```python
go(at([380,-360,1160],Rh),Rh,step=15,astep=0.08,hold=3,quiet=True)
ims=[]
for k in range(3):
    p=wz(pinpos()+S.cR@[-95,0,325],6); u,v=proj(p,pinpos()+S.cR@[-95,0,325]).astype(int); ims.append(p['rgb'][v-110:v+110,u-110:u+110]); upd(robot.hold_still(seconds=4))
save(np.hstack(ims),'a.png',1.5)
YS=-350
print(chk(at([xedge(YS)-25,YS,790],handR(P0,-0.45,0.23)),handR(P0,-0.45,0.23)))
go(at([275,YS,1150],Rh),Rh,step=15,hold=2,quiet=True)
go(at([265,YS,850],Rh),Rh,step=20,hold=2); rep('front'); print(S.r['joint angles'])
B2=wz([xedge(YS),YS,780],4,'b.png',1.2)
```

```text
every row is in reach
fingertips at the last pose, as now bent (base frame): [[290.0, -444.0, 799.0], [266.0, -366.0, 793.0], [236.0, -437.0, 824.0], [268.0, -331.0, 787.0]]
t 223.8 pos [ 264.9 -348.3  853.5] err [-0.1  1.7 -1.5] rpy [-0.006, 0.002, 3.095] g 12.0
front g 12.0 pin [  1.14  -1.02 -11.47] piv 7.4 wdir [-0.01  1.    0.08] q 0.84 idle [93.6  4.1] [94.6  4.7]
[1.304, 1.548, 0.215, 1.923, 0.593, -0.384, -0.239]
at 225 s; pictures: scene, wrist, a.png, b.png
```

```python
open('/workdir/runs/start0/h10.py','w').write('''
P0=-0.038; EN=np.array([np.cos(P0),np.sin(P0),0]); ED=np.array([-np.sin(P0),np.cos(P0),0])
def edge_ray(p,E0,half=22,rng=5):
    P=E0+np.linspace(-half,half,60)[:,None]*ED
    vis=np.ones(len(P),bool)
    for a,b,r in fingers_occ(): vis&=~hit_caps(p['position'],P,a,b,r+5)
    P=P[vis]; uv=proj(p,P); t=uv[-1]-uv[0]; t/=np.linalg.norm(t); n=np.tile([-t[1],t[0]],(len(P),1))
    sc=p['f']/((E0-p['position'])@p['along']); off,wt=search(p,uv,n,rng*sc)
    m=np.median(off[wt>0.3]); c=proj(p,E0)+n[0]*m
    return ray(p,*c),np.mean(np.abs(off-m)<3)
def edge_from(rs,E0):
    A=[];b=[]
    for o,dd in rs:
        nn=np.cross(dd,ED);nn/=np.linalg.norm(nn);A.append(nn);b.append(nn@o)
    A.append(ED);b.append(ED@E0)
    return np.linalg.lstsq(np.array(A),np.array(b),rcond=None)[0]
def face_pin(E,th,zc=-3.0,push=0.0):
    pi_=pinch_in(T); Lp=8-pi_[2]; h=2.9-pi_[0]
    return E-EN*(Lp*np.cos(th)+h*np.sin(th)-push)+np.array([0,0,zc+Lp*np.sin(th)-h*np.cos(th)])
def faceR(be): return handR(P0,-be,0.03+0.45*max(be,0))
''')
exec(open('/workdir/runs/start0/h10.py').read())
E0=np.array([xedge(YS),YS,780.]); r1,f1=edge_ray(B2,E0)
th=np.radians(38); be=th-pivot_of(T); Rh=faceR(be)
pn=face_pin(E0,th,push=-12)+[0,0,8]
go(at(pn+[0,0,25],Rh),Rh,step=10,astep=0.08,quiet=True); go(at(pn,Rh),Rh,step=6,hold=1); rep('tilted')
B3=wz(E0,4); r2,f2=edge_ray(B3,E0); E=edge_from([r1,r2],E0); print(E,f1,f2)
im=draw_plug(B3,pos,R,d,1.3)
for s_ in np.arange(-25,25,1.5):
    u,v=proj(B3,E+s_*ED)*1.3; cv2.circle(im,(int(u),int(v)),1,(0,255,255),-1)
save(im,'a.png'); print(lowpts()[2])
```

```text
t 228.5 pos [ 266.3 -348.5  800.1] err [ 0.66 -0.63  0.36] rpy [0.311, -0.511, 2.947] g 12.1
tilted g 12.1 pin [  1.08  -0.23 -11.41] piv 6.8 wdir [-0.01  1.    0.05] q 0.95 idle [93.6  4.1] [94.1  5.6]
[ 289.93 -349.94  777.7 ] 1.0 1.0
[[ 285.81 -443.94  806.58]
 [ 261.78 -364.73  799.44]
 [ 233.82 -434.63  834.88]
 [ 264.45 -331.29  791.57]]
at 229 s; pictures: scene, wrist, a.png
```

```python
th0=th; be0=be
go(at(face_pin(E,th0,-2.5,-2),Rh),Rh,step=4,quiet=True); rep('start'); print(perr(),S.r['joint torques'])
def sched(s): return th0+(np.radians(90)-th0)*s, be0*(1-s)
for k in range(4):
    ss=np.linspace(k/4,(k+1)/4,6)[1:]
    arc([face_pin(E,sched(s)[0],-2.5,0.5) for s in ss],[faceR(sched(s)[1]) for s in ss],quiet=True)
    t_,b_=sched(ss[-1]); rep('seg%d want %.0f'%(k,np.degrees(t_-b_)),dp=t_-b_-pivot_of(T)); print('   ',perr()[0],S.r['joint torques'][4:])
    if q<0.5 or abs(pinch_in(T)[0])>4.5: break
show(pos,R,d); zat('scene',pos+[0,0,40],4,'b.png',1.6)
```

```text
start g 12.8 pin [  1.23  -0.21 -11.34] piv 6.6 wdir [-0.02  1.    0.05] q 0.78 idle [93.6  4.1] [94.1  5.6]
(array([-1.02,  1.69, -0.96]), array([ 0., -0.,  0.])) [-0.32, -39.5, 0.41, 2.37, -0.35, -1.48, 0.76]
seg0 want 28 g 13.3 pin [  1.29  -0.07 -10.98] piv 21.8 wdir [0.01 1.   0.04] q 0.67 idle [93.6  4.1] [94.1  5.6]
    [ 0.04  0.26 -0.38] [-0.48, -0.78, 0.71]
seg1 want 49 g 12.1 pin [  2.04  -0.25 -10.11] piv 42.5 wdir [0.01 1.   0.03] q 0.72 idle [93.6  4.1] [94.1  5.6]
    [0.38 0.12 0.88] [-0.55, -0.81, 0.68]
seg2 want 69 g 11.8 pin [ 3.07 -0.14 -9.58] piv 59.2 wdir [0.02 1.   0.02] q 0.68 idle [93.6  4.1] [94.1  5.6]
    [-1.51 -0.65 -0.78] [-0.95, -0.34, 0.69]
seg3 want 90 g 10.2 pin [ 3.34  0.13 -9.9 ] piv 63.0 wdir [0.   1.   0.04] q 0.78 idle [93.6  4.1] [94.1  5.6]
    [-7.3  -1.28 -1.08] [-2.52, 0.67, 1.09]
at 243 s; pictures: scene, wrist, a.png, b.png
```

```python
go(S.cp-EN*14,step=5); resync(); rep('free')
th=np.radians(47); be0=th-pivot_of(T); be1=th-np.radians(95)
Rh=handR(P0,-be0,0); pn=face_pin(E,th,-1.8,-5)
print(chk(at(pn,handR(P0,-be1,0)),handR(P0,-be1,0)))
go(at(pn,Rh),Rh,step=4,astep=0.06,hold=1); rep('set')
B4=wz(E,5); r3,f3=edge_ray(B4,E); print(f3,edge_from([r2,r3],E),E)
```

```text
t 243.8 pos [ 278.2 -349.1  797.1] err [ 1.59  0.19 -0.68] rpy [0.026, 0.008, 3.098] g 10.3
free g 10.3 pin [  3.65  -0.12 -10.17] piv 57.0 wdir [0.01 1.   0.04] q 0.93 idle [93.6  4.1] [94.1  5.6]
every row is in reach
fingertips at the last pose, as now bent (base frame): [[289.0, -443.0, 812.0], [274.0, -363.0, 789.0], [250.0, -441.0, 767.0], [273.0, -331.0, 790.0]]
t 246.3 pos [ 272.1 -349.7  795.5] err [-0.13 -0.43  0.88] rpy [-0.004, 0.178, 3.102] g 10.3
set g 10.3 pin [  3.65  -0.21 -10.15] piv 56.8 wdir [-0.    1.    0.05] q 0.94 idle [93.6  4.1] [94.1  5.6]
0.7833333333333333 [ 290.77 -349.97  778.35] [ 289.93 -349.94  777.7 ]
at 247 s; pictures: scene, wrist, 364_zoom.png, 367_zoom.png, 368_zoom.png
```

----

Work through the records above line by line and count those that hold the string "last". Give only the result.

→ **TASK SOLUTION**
2